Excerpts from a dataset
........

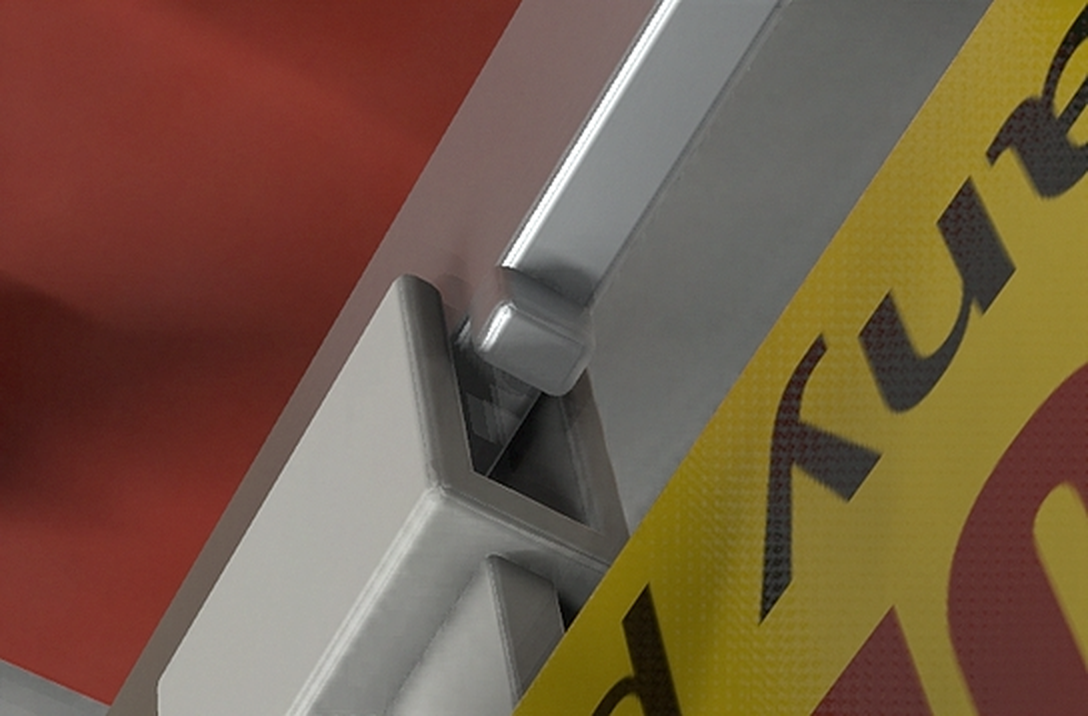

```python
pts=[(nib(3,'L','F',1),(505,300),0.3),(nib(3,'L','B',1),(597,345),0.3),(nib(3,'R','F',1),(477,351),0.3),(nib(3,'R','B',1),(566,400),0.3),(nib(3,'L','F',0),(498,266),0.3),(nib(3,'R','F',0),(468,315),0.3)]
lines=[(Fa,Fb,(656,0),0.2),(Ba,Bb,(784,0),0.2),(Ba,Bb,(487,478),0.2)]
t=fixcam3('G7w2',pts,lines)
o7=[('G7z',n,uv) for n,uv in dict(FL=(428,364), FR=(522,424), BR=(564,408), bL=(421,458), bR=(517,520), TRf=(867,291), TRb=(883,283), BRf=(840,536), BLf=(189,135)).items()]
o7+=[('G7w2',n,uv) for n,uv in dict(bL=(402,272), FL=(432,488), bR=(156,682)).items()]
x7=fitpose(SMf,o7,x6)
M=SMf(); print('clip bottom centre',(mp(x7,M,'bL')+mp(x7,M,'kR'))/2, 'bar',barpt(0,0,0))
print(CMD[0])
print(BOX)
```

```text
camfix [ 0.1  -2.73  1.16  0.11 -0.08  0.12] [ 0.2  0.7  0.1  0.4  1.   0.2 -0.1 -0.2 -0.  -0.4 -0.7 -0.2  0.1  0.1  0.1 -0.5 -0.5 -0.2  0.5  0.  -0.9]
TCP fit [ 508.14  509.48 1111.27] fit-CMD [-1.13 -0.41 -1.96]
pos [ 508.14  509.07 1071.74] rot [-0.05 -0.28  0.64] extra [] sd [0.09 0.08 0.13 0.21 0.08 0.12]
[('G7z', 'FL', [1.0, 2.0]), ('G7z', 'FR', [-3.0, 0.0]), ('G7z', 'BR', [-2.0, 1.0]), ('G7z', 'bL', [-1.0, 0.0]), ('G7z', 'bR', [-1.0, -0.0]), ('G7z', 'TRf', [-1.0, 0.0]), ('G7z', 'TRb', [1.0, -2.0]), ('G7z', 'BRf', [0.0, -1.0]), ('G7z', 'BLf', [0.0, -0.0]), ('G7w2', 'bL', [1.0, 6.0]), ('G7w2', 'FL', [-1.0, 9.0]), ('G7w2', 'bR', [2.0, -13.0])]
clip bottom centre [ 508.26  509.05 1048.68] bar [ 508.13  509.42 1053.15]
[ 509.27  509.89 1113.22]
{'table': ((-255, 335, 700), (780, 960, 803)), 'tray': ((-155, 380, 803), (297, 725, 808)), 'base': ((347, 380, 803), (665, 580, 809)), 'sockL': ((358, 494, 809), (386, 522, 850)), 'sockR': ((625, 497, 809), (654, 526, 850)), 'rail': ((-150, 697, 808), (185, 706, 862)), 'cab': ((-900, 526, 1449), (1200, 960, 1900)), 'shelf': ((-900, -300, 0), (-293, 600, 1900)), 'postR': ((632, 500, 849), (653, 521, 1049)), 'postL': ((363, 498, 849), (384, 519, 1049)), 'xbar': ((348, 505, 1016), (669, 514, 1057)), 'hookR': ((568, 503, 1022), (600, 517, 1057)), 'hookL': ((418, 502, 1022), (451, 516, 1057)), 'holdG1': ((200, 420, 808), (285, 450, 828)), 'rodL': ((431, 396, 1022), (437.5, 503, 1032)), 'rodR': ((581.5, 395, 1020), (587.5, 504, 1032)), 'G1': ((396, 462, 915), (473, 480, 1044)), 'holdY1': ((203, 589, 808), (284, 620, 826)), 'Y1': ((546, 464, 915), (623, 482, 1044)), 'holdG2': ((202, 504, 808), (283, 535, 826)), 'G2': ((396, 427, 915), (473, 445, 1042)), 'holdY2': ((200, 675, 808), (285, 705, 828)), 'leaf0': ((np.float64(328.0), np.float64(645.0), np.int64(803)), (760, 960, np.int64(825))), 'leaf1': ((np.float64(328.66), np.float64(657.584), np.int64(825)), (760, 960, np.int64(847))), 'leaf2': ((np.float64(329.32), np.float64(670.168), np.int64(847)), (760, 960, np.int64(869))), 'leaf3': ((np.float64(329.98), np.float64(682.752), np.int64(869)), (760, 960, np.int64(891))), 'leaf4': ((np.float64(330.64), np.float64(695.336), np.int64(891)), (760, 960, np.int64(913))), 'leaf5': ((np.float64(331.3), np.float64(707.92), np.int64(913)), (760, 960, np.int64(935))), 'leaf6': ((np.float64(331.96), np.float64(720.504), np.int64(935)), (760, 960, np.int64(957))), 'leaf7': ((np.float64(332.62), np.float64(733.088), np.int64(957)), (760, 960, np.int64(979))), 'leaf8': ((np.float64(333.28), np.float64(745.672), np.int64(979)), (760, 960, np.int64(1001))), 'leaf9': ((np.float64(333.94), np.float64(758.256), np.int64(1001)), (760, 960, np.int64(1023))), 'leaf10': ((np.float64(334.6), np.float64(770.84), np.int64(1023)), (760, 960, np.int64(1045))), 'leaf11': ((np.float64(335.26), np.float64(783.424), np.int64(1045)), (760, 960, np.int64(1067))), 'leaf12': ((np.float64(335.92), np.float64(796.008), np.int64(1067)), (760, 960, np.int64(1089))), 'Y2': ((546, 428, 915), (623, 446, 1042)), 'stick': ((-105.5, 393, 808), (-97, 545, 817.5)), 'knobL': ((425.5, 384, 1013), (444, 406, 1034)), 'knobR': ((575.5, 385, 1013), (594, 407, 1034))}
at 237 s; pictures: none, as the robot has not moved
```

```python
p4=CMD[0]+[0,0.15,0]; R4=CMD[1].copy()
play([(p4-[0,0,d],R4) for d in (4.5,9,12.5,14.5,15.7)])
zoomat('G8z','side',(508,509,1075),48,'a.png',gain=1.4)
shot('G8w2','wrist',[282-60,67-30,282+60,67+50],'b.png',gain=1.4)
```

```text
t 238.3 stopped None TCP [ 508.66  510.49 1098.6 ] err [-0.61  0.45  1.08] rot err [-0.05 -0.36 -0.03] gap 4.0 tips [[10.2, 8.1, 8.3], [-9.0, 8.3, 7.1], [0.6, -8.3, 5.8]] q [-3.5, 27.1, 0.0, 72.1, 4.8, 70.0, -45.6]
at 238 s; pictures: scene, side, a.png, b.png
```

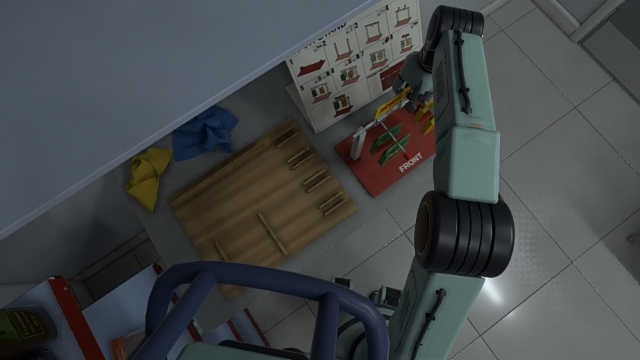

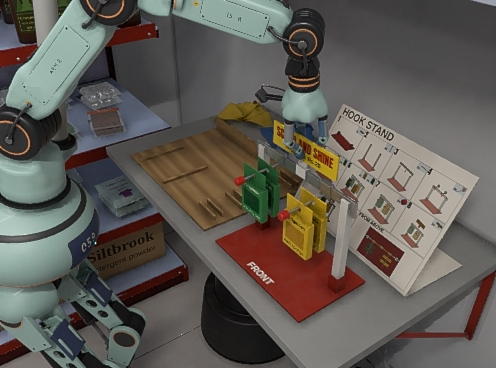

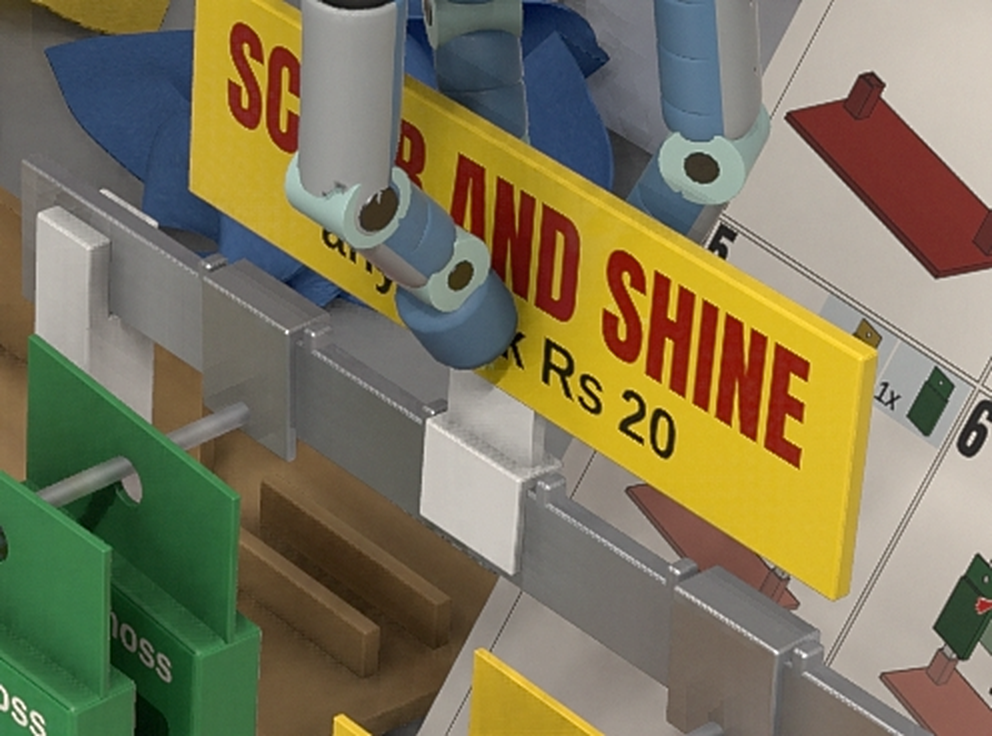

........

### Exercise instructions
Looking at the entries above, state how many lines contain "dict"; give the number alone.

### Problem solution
2